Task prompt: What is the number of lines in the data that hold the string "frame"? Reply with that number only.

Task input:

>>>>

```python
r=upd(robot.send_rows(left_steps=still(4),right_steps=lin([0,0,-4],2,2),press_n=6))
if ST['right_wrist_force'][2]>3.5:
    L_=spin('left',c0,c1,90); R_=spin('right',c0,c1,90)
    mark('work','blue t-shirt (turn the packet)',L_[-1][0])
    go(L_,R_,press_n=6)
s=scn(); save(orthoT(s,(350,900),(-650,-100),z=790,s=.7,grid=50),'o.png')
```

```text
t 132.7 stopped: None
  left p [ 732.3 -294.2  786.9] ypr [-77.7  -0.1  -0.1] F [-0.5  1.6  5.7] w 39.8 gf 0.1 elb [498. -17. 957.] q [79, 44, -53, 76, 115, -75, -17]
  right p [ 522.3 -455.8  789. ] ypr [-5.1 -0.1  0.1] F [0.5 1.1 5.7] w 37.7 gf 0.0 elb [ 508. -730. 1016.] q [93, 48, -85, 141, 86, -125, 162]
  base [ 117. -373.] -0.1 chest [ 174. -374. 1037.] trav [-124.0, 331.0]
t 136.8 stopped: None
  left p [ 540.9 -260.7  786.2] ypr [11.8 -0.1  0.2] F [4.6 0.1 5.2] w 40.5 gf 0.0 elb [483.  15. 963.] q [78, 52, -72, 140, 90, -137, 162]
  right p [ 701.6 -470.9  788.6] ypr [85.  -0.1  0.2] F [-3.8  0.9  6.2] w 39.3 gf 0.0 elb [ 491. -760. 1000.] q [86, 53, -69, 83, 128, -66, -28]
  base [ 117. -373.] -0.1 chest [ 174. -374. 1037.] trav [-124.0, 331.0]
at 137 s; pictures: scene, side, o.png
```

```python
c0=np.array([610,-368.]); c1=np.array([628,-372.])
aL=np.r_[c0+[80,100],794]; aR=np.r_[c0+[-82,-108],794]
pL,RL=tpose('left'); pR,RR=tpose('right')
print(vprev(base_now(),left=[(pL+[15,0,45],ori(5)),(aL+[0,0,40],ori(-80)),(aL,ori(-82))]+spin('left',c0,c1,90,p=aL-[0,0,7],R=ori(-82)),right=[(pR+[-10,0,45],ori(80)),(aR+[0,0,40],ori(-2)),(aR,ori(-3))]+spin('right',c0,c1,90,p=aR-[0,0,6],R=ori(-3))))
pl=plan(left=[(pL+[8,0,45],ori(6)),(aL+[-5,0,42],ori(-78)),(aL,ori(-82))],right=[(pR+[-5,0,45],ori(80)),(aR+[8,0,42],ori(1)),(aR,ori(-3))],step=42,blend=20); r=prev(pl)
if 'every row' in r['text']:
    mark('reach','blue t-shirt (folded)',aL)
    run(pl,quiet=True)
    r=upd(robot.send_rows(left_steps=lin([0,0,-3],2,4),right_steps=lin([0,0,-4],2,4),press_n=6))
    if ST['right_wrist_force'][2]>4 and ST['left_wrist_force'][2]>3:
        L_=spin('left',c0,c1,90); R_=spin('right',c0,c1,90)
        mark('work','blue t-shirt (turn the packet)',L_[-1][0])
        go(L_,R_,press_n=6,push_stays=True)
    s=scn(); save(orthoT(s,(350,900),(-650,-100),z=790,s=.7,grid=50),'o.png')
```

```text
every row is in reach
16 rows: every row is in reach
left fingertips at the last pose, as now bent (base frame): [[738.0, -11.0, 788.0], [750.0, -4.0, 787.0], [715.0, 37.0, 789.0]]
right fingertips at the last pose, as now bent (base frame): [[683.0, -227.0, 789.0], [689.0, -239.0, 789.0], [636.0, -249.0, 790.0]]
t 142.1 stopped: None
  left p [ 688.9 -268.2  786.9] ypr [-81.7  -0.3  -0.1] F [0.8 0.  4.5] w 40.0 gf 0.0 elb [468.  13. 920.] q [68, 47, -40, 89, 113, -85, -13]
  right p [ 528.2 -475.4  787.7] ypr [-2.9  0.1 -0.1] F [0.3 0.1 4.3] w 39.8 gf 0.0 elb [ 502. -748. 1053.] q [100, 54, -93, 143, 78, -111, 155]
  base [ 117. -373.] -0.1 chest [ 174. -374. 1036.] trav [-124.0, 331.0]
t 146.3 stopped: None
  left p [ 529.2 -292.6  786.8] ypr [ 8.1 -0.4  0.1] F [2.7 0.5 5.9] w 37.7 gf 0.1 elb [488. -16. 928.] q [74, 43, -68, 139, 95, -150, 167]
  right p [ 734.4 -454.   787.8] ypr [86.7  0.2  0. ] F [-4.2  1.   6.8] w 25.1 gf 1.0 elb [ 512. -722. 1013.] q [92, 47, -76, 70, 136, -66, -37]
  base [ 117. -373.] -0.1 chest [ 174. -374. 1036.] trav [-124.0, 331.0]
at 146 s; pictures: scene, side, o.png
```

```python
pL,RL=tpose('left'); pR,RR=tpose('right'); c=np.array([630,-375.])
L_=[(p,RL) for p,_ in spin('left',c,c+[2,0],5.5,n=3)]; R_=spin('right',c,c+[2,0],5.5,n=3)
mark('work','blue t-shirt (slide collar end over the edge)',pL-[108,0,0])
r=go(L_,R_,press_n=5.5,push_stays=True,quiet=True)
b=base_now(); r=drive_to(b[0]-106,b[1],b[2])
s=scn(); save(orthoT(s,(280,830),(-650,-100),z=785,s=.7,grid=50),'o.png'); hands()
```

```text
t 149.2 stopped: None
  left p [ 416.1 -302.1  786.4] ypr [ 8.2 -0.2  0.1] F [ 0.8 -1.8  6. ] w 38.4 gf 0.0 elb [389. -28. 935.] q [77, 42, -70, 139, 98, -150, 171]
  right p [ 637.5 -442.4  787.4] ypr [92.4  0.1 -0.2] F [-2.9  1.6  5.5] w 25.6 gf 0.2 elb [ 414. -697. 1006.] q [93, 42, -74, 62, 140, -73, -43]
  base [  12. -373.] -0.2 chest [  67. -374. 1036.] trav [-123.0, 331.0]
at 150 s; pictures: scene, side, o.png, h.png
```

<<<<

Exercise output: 2